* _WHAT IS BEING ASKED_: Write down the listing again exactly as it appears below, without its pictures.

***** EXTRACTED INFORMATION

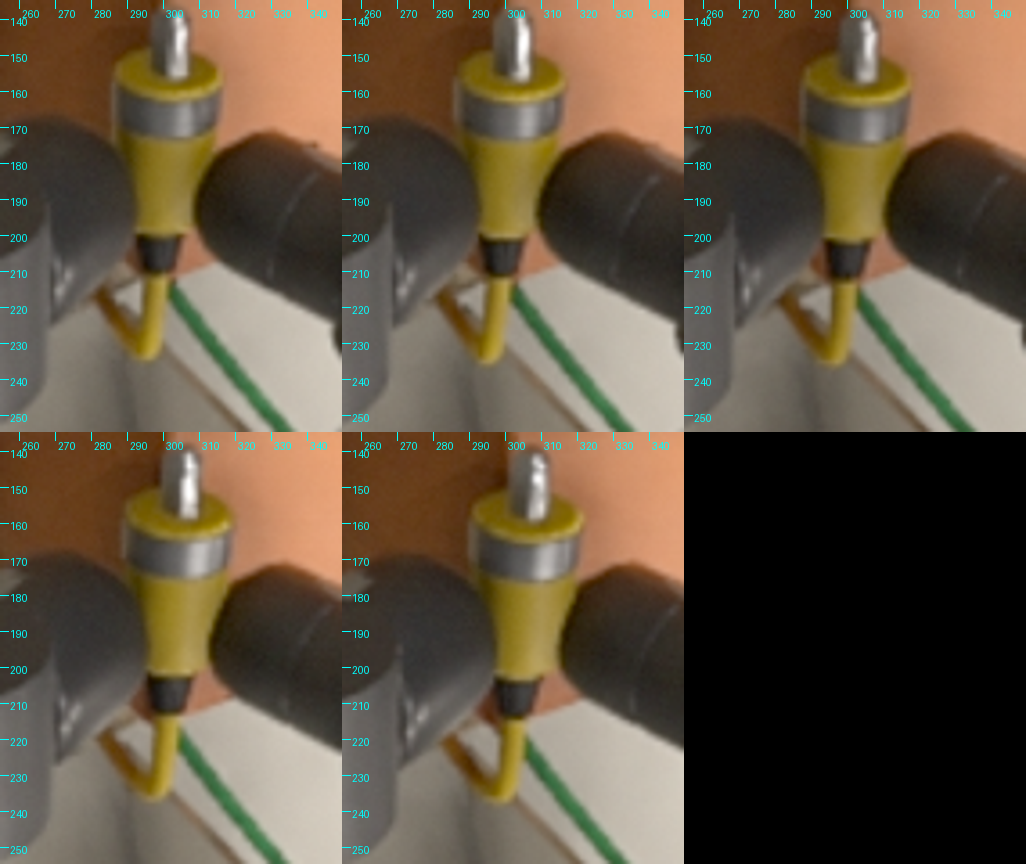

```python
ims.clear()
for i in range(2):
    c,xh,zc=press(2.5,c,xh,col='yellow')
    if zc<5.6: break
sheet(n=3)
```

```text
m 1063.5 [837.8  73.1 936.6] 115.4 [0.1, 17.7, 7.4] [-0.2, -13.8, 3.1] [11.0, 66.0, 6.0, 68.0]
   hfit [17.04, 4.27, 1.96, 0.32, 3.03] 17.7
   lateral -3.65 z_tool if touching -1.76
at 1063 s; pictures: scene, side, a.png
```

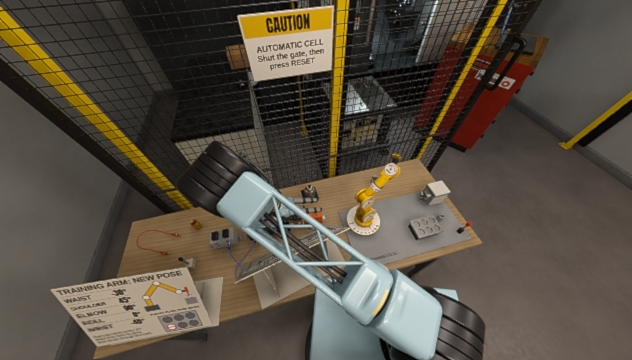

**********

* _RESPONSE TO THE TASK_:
```python
ims.clear()
for i in range(2):
    c,xh,zc=press(2.5,c,xh,col='yellow')
    if zc<5.6: break
sheet(n=3)
```

```text
m 1063.5 [837.8  73.1 936.6] 115.4 [0.1, 17.7, 7.4] [-0.2, -13.8, 3.1] [11.0, 66.0, 6.0, 68.0]
   hfit [17.04, 4.27, 1.96, 0.32, 3.03] 17.7
   lateral -3.65 z_tool if touching -1.76
at 1063 s; pictures: scene, side, a.png
```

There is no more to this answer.